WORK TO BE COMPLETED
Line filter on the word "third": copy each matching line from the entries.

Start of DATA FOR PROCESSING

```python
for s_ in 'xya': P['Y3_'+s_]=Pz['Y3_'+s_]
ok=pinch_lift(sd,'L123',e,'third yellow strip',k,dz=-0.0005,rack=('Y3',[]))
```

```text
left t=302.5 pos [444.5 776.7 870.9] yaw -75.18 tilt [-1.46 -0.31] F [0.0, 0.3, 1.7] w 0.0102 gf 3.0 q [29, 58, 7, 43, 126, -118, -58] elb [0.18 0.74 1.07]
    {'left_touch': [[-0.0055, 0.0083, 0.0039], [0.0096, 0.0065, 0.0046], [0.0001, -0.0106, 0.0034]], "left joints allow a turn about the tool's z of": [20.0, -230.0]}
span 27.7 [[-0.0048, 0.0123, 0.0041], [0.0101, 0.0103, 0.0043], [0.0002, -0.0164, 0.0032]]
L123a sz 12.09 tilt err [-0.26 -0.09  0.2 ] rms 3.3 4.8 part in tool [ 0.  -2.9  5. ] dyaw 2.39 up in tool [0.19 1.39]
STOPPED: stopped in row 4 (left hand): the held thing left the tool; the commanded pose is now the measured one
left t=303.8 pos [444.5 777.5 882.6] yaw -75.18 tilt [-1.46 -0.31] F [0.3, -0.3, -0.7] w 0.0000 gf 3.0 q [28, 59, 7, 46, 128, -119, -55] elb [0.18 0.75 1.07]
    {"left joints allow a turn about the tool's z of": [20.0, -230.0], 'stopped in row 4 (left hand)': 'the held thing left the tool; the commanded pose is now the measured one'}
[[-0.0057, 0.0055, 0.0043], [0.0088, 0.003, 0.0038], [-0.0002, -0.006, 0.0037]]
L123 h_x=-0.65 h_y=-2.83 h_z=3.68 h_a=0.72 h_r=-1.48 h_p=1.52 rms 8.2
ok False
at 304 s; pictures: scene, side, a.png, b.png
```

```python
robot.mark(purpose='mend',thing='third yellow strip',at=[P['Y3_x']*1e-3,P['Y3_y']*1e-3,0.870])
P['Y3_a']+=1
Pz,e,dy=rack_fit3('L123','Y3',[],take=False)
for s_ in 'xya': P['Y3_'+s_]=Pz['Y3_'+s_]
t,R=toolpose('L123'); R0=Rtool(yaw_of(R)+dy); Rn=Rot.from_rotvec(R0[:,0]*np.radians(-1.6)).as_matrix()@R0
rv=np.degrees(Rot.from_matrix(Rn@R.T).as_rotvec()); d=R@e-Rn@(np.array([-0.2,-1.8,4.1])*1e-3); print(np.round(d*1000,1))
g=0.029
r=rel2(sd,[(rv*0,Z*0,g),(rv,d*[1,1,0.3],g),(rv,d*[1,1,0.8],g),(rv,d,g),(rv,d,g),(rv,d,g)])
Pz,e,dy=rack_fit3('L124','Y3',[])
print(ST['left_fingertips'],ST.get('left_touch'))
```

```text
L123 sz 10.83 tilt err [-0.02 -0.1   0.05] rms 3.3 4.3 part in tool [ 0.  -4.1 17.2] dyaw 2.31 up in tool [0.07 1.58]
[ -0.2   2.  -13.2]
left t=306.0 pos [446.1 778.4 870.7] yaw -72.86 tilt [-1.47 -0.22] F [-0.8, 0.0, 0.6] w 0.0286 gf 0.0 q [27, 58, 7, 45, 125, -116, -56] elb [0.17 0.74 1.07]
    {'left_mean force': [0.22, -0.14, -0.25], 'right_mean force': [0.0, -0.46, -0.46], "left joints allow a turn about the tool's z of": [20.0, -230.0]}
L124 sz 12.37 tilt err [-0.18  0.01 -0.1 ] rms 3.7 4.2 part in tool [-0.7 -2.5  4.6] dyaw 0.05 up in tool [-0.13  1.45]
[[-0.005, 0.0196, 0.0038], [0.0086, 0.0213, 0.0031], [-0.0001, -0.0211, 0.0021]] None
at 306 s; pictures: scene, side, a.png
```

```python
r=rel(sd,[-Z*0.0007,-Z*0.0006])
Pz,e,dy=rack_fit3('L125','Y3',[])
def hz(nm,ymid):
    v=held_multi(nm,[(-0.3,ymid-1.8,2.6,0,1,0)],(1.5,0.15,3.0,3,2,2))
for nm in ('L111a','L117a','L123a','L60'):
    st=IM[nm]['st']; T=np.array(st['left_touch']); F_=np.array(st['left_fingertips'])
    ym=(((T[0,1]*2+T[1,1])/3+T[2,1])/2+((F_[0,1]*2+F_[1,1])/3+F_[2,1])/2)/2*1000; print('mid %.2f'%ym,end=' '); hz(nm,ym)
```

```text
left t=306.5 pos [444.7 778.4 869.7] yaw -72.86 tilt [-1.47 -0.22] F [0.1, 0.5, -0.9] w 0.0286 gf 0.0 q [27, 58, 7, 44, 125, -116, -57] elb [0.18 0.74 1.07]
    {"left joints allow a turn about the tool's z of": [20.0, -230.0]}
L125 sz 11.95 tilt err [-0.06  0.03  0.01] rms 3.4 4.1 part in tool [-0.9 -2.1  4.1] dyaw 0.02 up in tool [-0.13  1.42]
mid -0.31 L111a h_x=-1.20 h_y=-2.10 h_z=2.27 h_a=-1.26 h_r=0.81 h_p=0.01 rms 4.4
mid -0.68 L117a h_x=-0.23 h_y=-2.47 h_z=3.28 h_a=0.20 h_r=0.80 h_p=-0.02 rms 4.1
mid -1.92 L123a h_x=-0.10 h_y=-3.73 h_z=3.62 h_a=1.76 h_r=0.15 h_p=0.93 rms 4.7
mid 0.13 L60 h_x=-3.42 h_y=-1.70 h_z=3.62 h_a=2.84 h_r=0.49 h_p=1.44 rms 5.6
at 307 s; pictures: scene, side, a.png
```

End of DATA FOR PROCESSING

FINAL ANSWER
ok=pinch_lift(sd,'L123',e,'third yellow strip',k,dz=-0.0005,rack=('Y3',[]))
robot.mark(purpose='mend',thing='third yellow strip',at=[P['Y3_x']*1e-3,P['Y3_y']*1e-3,0.870])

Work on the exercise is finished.